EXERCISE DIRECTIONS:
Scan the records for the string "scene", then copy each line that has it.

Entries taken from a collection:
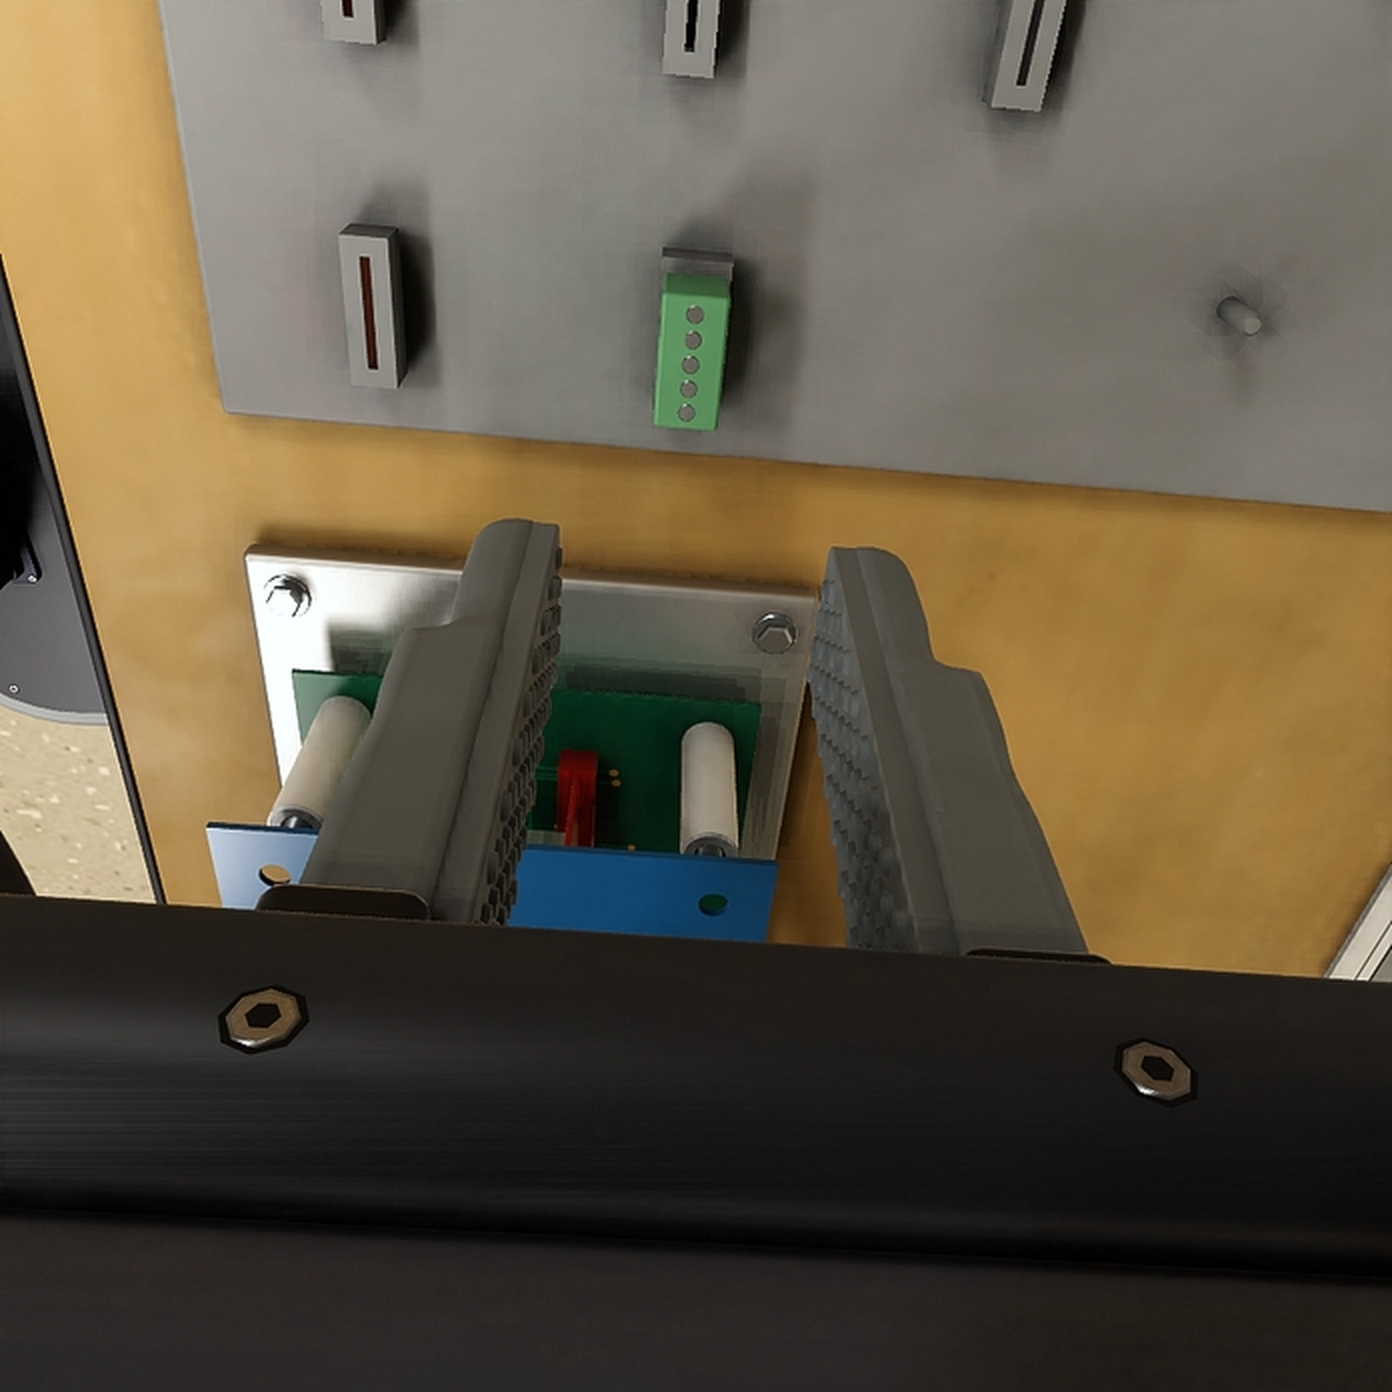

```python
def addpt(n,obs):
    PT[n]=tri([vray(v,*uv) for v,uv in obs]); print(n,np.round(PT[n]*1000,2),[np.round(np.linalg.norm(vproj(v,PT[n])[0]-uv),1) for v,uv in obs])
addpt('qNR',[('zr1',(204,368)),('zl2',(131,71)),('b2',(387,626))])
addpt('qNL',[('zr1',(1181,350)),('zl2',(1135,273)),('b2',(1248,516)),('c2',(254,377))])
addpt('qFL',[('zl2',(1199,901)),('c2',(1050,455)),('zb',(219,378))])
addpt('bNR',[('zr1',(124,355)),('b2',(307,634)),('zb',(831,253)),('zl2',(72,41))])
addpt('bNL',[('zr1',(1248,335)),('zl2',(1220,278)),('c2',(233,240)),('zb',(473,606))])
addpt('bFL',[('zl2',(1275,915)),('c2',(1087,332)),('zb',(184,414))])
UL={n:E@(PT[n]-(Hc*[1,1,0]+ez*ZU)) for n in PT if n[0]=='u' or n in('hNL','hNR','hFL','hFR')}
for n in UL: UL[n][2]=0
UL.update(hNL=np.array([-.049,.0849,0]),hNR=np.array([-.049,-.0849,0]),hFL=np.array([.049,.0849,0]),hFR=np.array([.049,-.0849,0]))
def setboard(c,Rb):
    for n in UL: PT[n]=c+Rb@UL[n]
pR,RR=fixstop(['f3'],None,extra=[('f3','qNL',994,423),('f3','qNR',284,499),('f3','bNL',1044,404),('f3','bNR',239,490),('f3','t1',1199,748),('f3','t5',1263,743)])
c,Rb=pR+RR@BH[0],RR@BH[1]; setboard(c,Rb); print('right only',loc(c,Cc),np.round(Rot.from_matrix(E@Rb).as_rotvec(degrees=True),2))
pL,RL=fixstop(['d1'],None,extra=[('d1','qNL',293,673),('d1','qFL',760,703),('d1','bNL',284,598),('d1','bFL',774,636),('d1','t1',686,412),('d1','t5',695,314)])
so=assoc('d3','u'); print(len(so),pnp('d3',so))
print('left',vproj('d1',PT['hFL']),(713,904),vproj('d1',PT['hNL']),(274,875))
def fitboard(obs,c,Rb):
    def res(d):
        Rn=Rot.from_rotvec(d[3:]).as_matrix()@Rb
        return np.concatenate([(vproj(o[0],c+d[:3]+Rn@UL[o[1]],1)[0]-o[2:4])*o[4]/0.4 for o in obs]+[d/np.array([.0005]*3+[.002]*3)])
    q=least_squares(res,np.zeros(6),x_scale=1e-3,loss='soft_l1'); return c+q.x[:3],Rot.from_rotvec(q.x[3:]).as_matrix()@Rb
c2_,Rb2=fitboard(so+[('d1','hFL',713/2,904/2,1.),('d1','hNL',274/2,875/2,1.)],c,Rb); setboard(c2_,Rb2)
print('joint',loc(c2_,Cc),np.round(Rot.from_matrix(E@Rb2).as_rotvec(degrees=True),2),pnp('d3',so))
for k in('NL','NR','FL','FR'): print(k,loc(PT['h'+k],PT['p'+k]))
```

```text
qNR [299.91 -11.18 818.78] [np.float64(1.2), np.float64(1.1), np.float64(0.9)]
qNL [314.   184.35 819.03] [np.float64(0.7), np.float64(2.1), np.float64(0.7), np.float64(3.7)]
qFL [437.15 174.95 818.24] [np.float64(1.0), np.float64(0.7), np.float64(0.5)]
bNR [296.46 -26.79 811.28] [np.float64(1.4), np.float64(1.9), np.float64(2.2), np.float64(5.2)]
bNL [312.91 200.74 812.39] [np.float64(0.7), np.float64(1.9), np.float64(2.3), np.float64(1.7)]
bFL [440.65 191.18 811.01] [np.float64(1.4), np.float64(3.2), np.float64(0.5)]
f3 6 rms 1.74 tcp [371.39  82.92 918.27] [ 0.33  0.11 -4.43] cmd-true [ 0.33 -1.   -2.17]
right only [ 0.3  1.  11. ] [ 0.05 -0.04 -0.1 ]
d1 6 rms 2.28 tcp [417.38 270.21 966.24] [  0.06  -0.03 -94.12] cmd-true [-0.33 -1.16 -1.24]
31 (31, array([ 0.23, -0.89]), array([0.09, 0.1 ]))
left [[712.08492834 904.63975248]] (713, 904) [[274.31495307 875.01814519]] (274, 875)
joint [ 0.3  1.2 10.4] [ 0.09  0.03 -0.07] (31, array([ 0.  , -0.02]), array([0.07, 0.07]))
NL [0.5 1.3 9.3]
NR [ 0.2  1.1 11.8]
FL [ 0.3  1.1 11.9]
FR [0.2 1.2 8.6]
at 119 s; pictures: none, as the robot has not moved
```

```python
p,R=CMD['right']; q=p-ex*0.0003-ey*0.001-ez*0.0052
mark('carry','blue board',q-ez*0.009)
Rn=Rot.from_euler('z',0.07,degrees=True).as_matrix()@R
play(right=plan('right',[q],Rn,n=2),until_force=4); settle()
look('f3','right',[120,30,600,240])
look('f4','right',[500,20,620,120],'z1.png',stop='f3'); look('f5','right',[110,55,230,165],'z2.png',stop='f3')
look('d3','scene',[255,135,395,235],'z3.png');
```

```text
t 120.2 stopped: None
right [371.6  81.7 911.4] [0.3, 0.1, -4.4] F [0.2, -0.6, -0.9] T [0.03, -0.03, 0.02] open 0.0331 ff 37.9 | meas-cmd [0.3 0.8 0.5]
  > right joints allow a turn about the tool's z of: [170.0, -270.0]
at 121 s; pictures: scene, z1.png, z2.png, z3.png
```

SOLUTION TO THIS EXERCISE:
look('d3','scene',[255,135,395,235],'z3.png');
at 121 s; pictures: scene, z1.png, z2.png, z3.png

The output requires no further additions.